У меня в репертуаре не так много сочинений Рахманинова, как могло бы быть. Я слушал множество записей, эталонными считаю, естественно, самого Рахманинова и Луганского, это самые близкие мне исполнения. Эту великую музыку играть, конечно, очень хочется, но — сложно. В том смысле, что это потребует дополнительной работы, дополнительных усилий над собой. Как ни странно, я больше понимал, что и как делать со Скрябиным, хотя его пианизм — очень специфический.

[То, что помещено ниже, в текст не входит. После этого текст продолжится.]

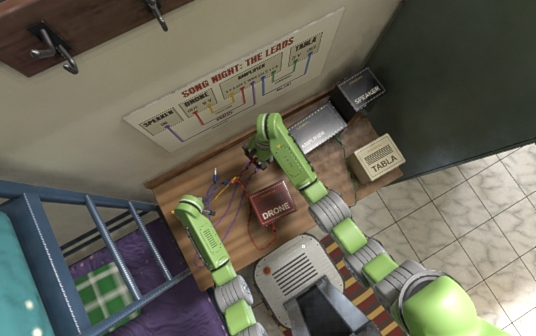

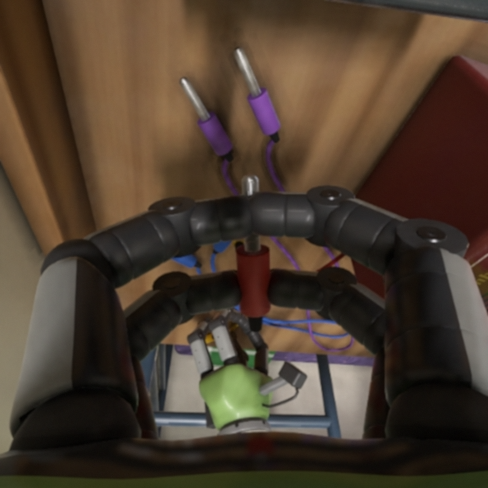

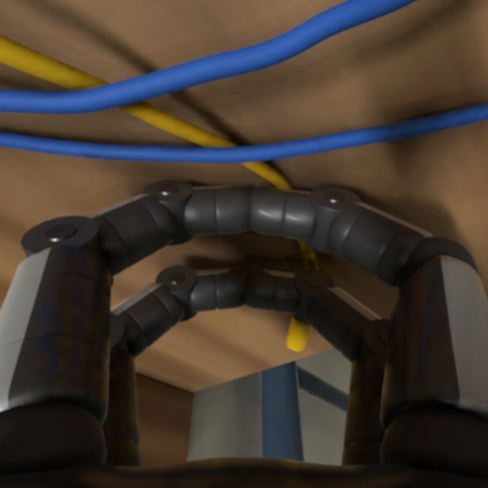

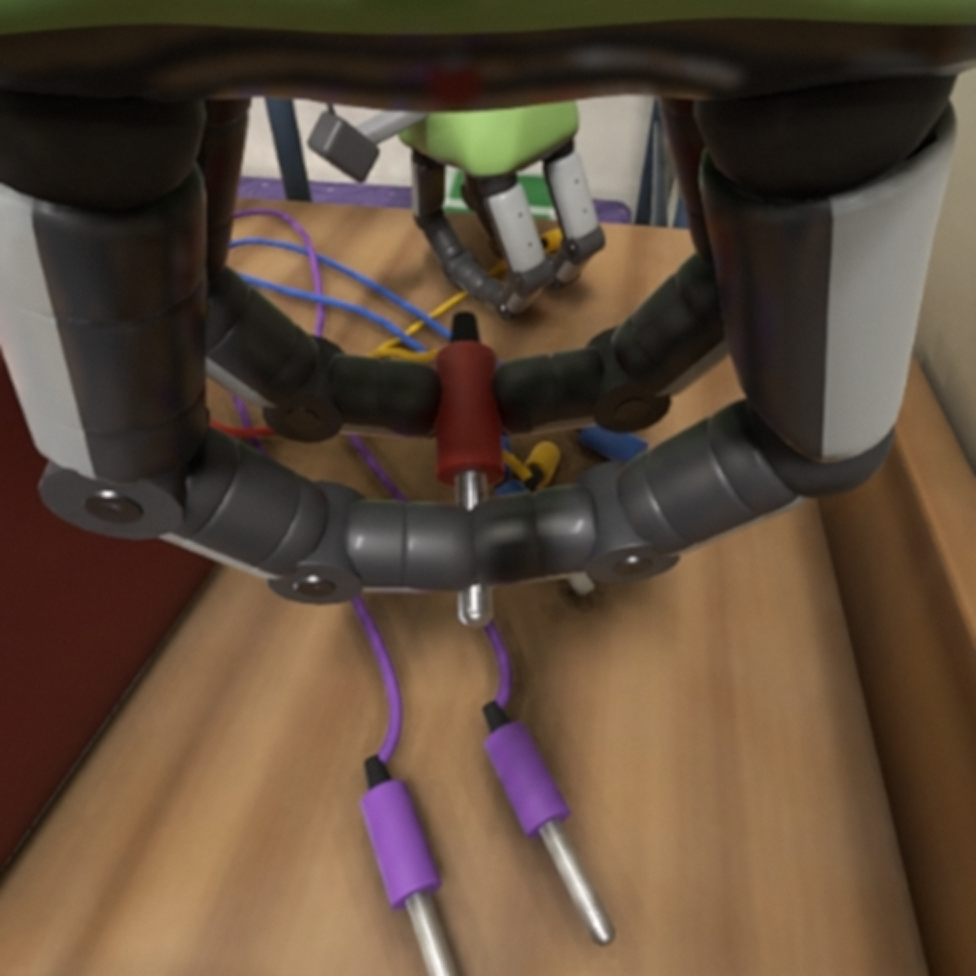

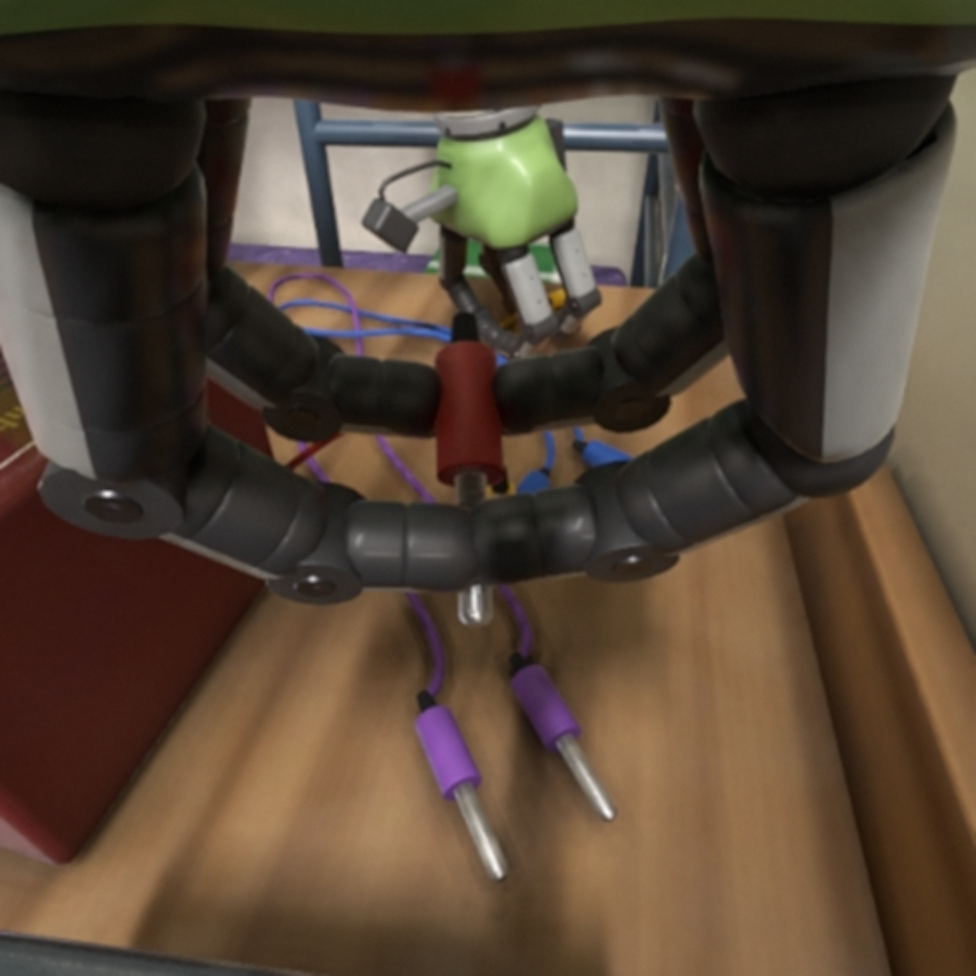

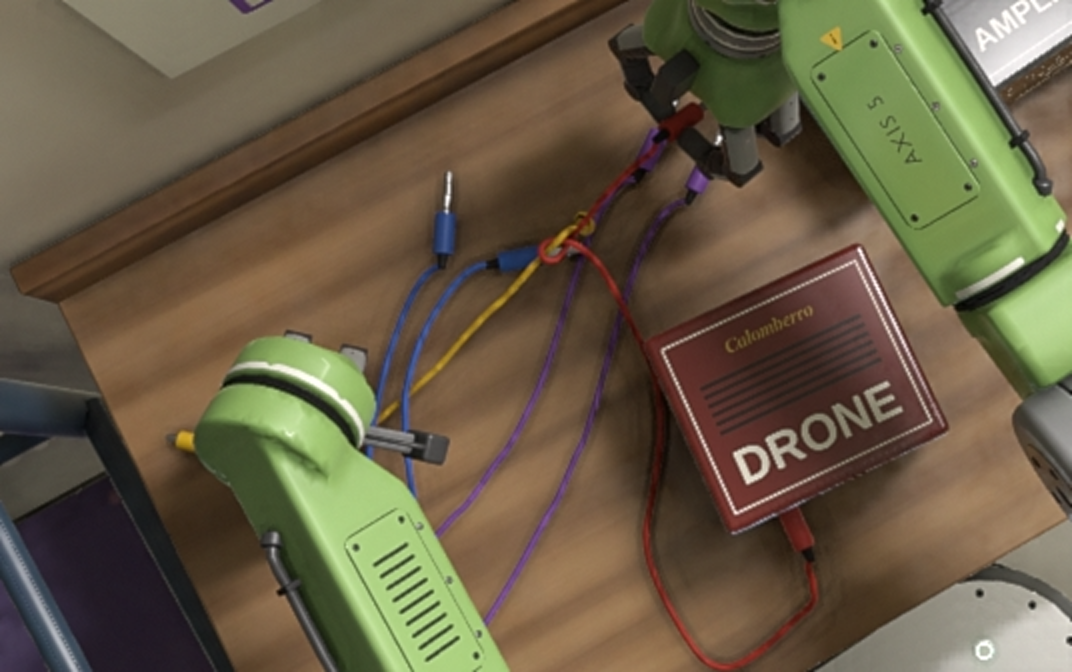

Отдельной удачей я считаю «репертуарную политику» Александра Ашотовича. Он предлагал мне именно то, что, во‑первых, ставило звук, учило петь на рояле — например, я в детстве играл довольно много Грига. А ещё — «Мимолётности» Прокофьева: развивались и воображение, и слух. Я знакомился с разными стилями, жанрами, техниками… Это очень важно! Я знаю, что часто детей «сажают на диету»: Бах, венские классики, этюды Черни и по большим праздникам — Чайковский. И потом всю музыку, написанную более изощрённым языком (даже Прокофьева и Шостаковича), эти подросшие дети просто не воспринимают. Эффект тот же, как если неподготовленного слушателя, чей опыт не простирается дальше «хитов от классики», привести на концерт из сочинений Мясковского и Шостаковича…

Мне посчастливилось с детства погружаться в необъятные миры разных композиторов и ощущать себя как бы внутри каждого из них. А находясь «внутри», ты так или иначе проживаешь в каждом произведении жизнь его автора. Для меня это очень острое и даже мистическое переживание.